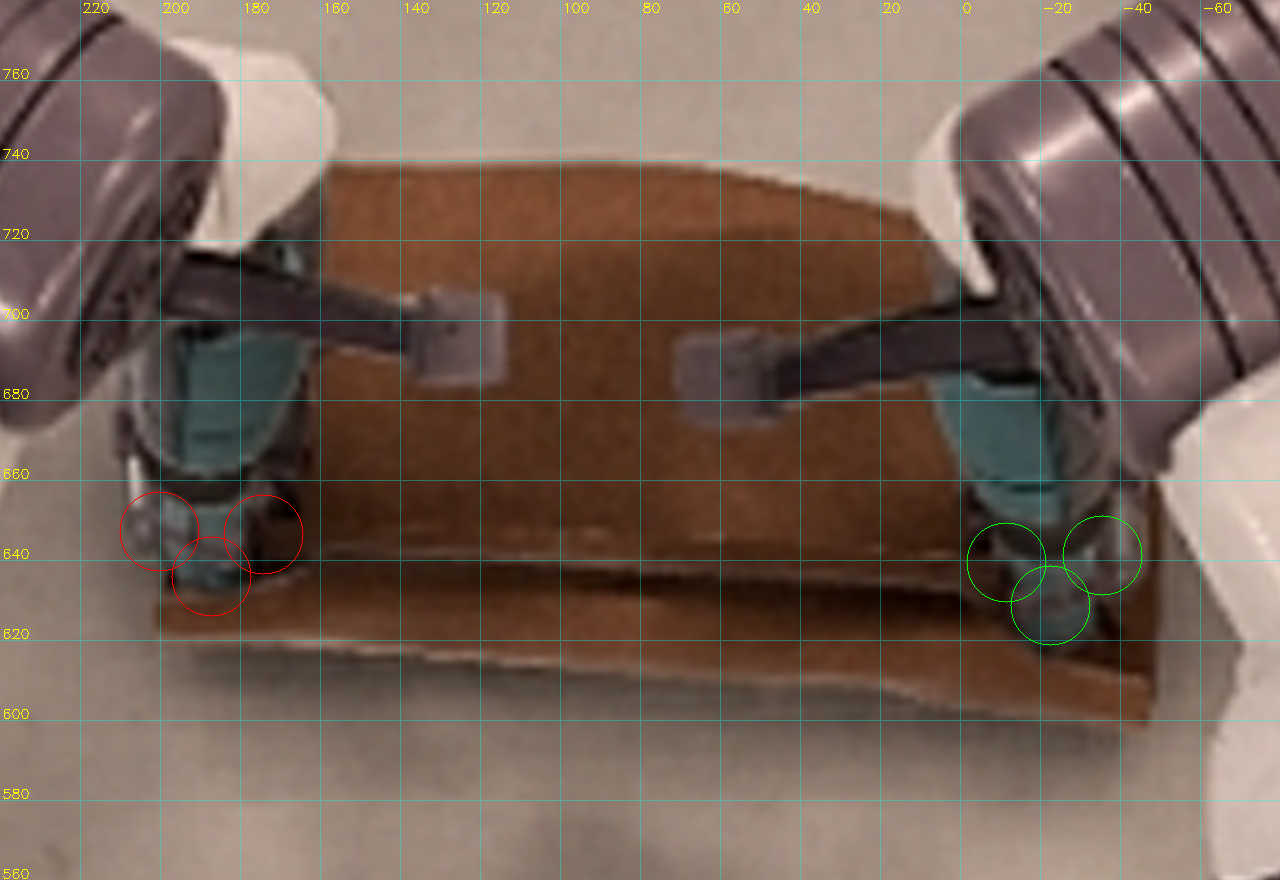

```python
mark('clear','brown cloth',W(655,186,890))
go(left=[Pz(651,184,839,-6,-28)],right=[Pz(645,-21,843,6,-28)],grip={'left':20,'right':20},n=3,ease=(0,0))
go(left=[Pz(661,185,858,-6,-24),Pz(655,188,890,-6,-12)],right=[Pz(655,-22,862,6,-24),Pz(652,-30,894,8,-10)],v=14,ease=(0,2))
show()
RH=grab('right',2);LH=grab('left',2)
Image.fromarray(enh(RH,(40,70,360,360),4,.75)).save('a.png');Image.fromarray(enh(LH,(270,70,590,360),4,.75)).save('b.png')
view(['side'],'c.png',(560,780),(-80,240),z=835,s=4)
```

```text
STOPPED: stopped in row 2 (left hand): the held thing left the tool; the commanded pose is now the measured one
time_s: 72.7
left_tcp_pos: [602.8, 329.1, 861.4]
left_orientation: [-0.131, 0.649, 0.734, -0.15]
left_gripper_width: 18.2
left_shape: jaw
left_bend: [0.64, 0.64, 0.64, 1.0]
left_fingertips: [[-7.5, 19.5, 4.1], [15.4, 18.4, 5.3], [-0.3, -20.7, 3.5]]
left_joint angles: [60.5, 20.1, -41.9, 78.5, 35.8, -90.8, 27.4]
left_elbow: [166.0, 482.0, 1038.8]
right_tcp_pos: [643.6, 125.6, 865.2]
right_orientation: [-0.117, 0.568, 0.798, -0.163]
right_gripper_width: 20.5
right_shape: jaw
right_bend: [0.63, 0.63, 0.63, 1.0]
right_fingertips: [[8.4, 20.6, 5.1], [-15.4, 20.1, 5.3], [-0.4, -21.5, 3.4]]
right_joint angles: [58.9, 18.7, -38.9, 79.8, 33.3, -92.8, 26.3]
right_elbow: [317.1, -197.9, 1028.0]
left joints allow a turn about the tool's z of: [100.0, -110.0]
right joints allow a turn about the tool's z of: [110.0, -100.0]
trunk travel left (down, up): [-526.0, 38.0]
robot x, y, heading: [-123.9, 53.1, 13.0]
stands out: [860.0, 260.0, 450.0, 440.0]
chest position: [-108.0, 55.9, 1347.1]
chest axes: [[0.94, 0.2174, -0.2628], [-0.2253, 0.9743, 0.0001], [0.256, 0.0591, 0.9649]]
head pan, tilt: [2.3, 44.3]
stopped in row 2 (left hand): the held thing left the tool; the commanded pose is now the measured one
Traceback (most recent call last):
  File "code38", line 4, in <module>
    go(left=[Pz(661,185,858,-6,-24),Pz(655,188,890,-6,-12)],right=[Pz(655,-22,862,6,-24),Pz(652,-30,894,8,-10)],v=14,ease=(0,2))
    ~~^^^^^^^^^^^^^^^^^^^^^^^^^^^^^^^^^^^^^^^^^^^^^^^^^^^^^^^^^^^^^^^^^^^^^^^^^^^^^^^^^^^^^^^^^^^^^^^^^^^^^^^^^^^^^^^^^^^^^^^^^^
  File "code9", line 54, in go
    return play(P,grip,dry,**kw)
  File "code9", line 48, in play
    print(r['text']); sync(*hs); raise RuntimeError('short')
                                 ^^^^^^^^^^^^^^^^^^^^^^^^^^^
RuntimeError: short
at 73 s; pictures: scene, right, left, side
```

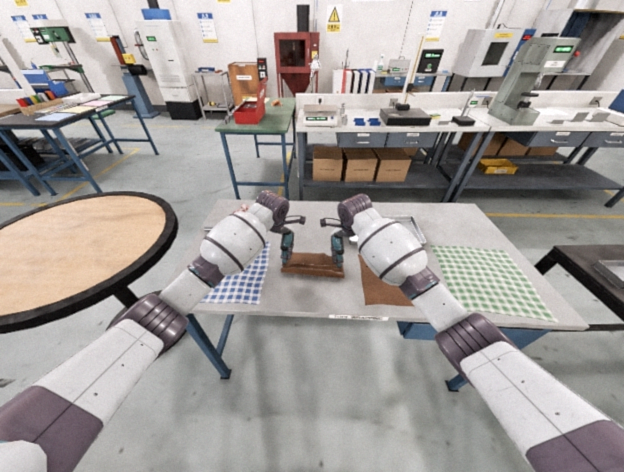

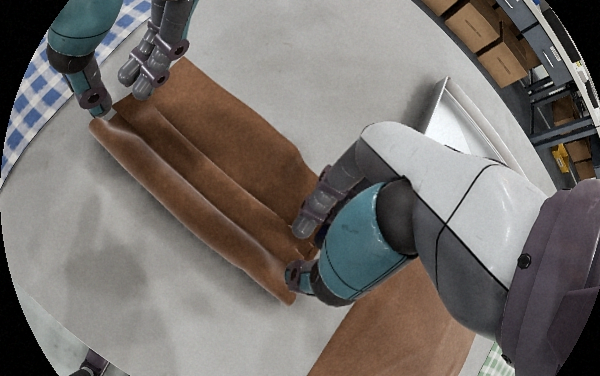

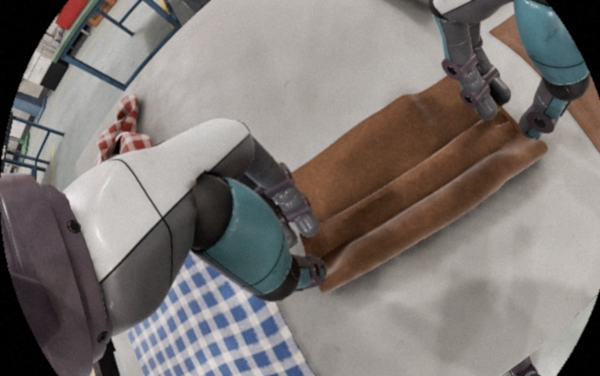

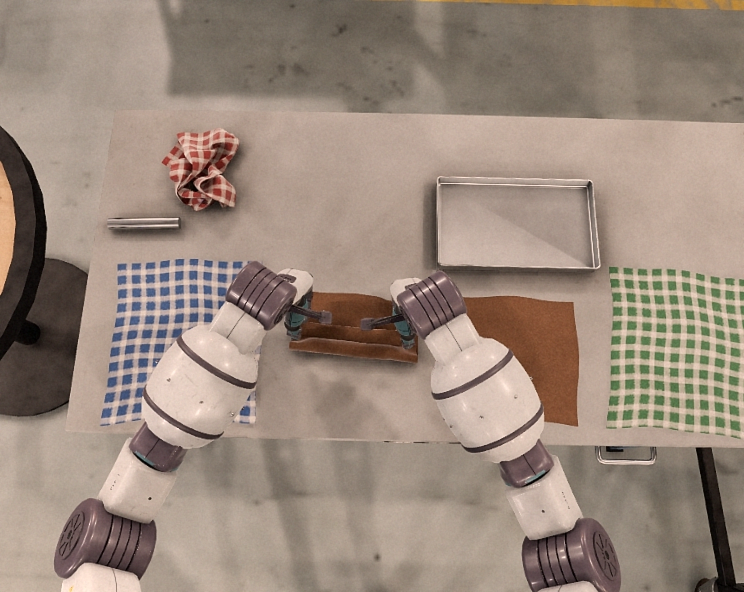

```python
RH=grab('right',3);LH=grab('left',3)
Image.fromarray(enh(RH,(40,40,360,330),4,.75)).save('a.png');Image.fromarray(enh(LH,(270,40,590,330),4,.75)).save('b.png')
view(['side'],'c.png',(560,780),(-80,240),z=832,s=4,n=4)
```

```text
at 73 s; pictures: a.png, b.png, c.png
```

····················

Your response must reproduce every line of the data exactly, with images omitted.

```python
mark('clear','brown cloth',W(655,186,890))
go(left=[Pz(651,184,839,-6,-28)],right=[Pz(645,-21,843,6,-28)],grip={'left':20,'right':20},n=3,ease=(0,0))
go(left=[Pz(661,185,858,-6,-24),Pz(655,188,890,-6,-12)],right=[Pz(655,-22,862,6,-24),Pz(652,-30,894,8,-10)],v=14,ease=(0,2))
show()
RH=grab('right',2);LH=grab('left',2)
Image.fromarray(enh(RH,(40,70,360,360),4,.75)).save('a.png');Image.fromarray(enh(LH,(270,70,590,360),4,.75)).save('b.png')
view(['side'],'c.png',(560,780),(-80,240),z=835,s=4)
```

```text
STOPPED: stopped in row 2 (left hand): the held thing left the tool; the commanded pose is now the measured one
time_s: 72.7
left_tcp_pos: [602.8, 329.1, 861.4]
left_orientation: [-0.131, 0.649, 0.734, -0.15]
left_gripper_width: 18.2
left_shape: jaw
left_bend: [0.64, 0.64, 0.64, 1.0]
left_fingertips: [[-7.5, 19.5, 4.1], [15.4, 18.4, 5.3], [-0.3, -20.7, 3.5]]
left_joint angles: [60.5, 20.1, -41.9, 78.5, 35.8, -90.8, 27.4]
left_elbow: [166.0, 482.0, 1038.8]
right_tcp_pos: [643.6, 125.6, 865.2]
right_orientation: [-0.117, 0.568, 0.798, -0.163]
right_gripper_width: 20.5
right_shape: jaw
right_bend: [0.63, 0.63, 0.63, 1.0]
right_fingertips: [[8.4, 20.6, 5.1], [-15.4, 20.1, 5.3], [-0.4, -21.5, 3.4]]
right_joint angles: [58.9, 18.7, -38.9, 79.8, 33.3, -92.8, 26.3]
right_elbow: [317.1, -197.9, 1028.0]
left joints allow a turn about the tool's z of: [100.0, -110.0]
right joints allow a turn about the tool's z of: [110.0, -100.0]
trunk travel left (down, up): [-526.0, 38.0]
robot x, y, heading: [-123.9, 53.1, 13.0]
stands out: [860.0, 260.0, 450.0, 440.0]
chest position: [-108.0, 55.9, 1347.1]
chest axes: [[0.94, 0.2174, -0.2628], [-0.2253, 0.9743, 0.0001], [0.256, 0.0591, 0.9649]]
head pan, tilt: [2.3, 44.3]
stopped in row 2 (left hand): the held thing left the tool; the commanded pose is now the measured one
Traceback (most recent call last):
  File "code38", line 4, in <module>
    go(left=[Pz(661,185,858,-6,-24),Pz(655,188,890,-6,-12)],right=[Pz(655,-22,862,6,-24),Pz(652,-30,894,8,-10)],v=14,ease=(0,2))
    ~~^^^^^^^^^^^^^^^^^^^^^^^^^^^^^^^^^^^^^^^^^^^^^^^^^^^^^^^^^^^^^^^^^^^^^^^^^^^^^^^^^^^^^^^^^^^^^^^^^^^^^^^^^^^^^^^^^^^^^^^^^^
  File "code9", line 54, in go
    return play(P,grip,dry,**kw)
  File "code9", line 48, in play
    print(r['text']); sync(*hs); raise RuntimeError('short')
                                 ^^^^^^^^^^^^^^^^^^^^^^^^^^^
RuntimeError: short
at 73 s; pictures: scene, right, left, side
```





```python
RH=grab('right',3);LH=grab('left',3)
Image.fromarray(enh(RH,(40,40,360,330),4,.75)).save('a.png');Image.fromarray(enh(LH,(270,40,590,330),4,.75)).save('b.png')
view(['side'],'c.png',(560,780),(-80,240),z=832,s=4,n=4)
```

```text
at 73 s; pictures: a.png, b.png, c.png
```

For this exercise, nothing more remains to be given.